PLANS to build four levels of beach huts below a Swanage hotel have been refused by district planning chiefs.

The owners of the Pines Hotel, Burlington Road, wanted to build 45 huts on stepped terraces on the cliff side overlooking Swanage Bay.

Members of Purbeck District Council’s planning committee turned down the planning application. While they did not object to the principle of development at the site, they opposed the “amount and scale” of the huts.

A report compiled by planning case officer Anthony Bird recommended to refuse permission for the scheme. One of the report's conclusions was the scheme would have an "unacceptable" impact on the character of the area.

Following a number of landslides, the cliffs have undergone extensive stabilisation works. The challenging engineering project - to safeguard the hotel from future collapses - was recently recognised with a national award.

Pines Hotel owner John Puddepha said previously that the plans would open this end of Swanage to more tourism opportunities.

"Forty-five huts would mean quite a lot of people coming into the town, possibly from outside the area, who might stay overnight,” he said.
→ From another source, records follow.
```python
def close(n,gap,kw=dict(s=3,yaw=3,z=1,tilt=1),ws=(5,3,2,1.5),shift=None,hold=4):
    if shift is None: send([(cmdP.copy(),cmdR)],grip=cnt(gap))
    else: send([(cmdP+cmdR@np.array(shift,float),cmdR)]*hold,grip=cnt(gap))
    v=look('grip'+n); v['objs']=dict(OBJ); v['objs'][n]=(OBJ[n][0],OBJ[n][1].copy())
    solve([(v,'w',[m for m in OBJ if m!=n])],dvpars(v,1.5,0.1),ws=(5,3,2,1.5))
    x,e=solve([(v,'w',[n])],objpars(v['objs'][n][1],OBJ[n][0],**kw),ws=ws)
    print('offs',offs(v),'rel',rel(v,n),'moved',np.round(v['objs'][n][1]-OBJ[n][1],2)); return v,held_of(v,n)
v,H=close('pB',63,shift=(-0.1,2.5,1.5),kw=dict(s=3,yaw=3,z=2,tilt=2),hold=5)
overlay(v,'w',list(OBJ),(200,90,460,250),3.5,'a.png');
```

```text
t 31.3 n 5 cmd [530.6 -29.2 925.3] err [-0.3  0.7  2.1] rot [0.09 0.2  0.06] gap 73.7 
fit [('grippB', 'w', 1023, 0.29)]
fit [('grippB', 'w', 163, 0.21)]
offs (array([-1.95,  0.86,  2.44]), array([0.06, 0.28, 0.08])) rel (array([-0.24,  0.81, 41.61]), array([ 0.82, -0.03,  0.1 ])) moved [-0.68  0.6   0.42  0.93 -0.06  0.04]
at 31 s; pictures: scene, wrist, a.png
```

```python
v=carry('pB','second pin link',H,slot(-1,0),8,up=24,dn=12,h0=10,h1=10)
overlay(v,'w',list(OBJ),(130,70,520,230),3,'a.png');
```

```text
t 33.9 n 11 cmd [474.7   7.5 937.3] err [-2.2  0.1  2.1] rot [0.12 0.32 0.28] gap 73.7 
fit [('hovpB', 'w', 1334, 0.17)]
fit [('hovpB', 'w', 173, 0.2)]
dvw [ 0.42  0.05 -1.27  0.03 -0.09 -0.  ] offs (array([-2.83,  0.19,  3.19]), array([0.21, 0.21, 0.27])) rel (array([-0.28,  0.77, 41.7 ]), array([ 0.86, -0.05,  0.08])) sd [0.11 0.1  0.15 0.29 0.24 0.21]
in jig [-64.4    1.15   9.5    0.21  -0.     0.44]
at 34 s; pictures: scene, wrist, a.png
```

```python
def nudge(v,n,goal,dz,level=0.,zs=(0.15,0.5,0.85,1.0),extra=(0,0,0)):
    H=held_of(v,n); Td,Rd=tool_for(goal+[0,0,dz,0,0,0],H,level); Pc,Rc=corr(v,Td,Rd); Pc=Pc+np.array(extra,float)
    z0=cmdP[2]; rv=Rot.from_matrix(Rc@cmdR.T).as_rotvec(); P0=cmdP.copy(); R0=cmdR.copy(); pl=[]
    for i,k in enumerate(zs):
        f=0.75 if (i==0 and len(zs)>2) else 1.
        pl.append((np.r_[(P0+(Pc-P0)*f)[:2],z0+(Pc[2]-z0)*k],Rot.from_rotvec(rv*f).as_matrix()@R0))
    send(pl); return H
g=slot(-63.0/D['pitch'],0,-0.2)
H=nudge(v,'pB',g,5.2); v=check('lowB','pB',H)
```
The proposed huts would have been built over four levels, with 18 at promenade level, 13 at level two, 11 at level three, and three units with a roof terrace on the top level.

While Swanage Town Council offered no objection to the scheme in principle, Natural England, the Jurassic Coast Trust and the Area of Outstanding Natural Beauty landscape planning officer all recorded objections.

Some concerns about possible noise disturbance and parking issues were also raised by nearby residents.

In his report, Mr Bird concluded: "It is considered that the beach huts, by virtue of their overall scale, form and location, would cause significant harm to the landscape character and amenity of this part of the Dorset Area of Outstanding Natural Beauty and the setting of the Dorset and East Devon Coast World Heritage site.

"It would add an unnatural landscape feature and extend the built form along the coast. This results in demonstrable harm to the distinctive landscape qualities of the locality."